L'automne aux Jardins : des sous-bois aux teintes somptueuses, des couleurs dorées par le soleil, des marronniers aux frondaisons éclatantes...

 

Un magnifique coin de nature au centre de la ville de Nîmes...

 

Dans les sous-bois, une lumière tamisée éclaire les feuilles de lumières irréelles.... étoiles rousses, brillantes sur l'azur.

 

C'est la fête des couleurs : du brun, du roux, du xanthe, du doré, du mordoré...

Une fête si éphémère qu'il faut en profiter...

Déjà les feuilles tombent et recouvrent les allées d'une parure bruissante et chatoyante...

 

Les arbres révèlent des camaïeux de bruns, d'oranges, de lumières....

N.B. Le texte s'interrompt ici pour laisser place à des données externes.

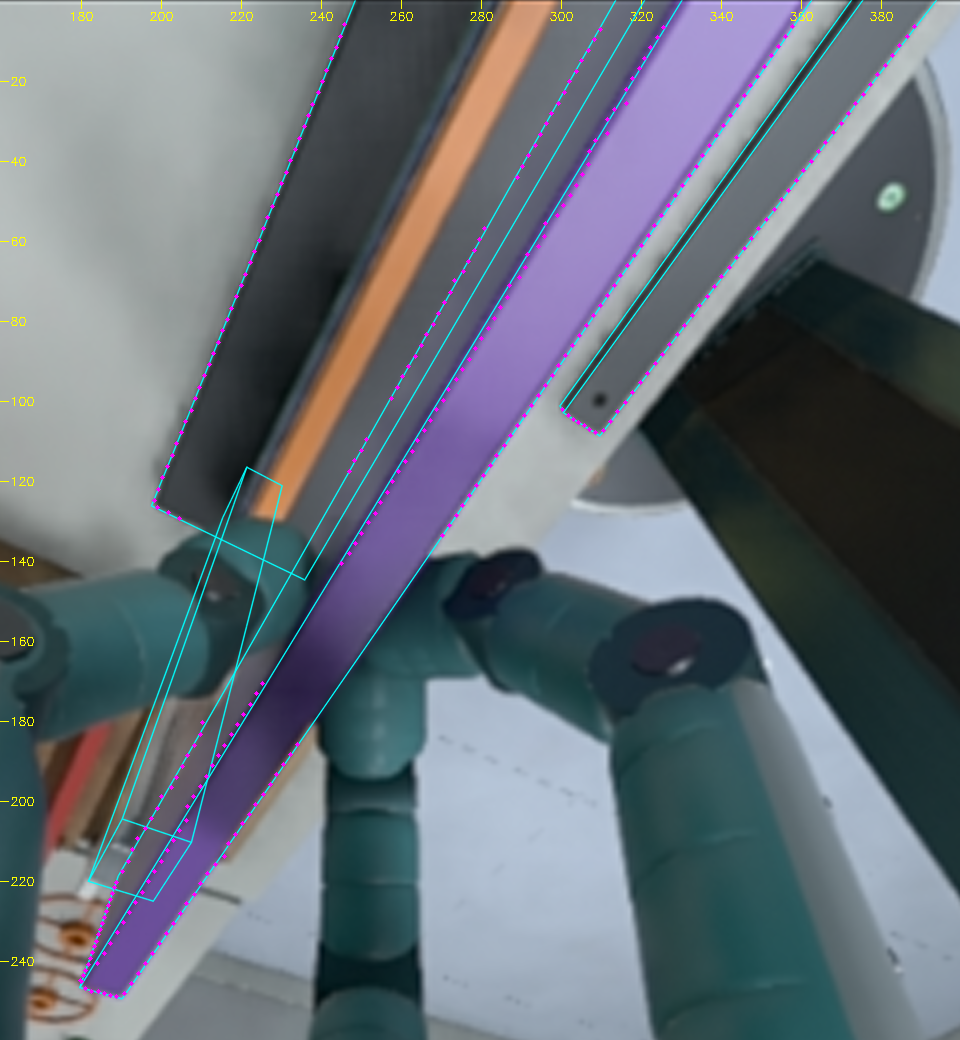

Sur le ciel bleu, les frondaisons rutilent et s'enflamment des teintes les plus vives !

 

Sur la montée, les balustres se parent de vignes vierges aux embruns rougeoyants.... tandis que des pins, des cyprès dressent fièrement leurs panaches éternellement verts...

 

Des tilleuls s'étiolent dans des éclats de xanthe éblouissants.

 

Des senteurs de sous-bois se répandent : odeurs variées d'humus, de terre, de mousse, de feuilles séchées...

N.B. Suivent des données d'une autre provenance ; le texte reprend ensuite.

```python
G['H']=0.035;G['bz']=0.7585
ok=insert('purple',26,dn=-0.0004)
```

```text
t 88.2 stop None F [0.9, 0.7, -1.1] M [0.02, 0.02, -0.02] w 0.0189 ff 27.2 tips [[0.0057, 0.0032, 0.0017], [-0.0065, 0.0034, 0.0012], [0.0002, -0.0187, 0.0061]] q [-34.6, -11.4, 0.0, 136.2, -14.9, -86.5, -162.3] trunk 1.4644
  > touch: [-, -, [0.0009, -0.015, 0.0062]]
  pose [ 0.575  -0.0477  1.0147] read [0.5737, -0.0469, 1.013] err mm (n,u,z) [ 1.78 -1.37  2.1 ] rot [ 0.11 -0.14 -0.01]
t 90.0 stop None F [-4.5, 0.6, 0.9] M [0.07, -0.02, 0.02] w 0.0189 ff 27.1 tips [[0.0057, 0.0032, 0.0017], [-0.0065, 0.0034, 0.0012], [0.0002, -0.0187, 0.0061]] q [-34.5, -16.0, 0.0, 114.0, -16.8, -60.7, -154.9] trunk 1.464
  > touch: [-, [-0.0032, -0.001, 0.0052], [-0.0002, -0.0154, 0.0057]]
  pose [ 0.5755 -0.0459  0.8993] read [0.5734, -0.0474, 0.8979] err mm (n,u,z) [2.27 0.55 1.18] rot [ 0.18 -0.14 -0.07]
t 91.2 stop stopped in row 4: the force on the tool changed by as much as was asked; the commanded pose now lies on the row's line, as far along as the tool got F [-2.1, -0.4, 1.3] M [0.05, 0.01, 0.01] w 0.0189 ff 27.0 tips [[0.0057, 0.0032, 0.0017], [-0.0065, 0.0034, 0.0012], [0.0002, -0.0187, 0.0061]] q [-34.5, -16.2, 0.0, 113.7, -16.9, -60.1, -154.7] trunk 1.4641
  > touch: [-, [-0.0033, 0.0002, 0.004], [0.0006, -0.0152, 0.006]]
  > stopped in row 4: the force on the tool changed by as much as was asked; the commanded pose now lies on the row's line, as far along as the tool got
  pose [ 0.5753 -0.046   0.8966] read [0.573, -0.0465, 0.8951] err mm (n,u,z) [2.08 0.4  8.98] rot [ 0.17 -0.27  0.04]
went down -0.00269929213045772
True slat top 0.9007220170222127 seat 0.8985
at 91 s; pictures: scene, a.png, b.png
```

 Tous ces parfums resplendissent et se mêlent : les aiguilles de pins sur le sol répandent leurs couleurs ambrées, des sucs de pignes, des teintes boisées et prégnantes...

 

Les plans d'eau reflètent les panaches flamboyants des arbres.... des images ondoyantes, des moires lumineuses...

 

Près de la source, deux cygnes sillonnent les ondes, majestueux, ils éclairent le miroir de l'eau de leurs plumages délicats et soyeux.

 

C'est l'automne aux Jardins : un lieu empli de charmes, de beautés, de sérénité et d'harmonie...

 

 

 

 

 

 

Photos : rosemar

L'automne aux Jardins : des sous-bois aux teintes somptueuses...
L'automne aux Jardins : des sous-bois aux teintes somptueuses...
L'automne aux Jardins : des sous-bois aux teintes somptueuses...
L'automne aux Jardins : des sous-bois aux teintes somptueuses...
L'automne aux Jardins : des sous-bois aux teintes somptueuses...
L'automne aux Jardins : des sous-bois aux teintes somptueuses...
L'automne aux Jardins : des sous-bois aux teintes somptueuses...
L'automne aux Jardins : des sous-bois aux teintes somptueuses...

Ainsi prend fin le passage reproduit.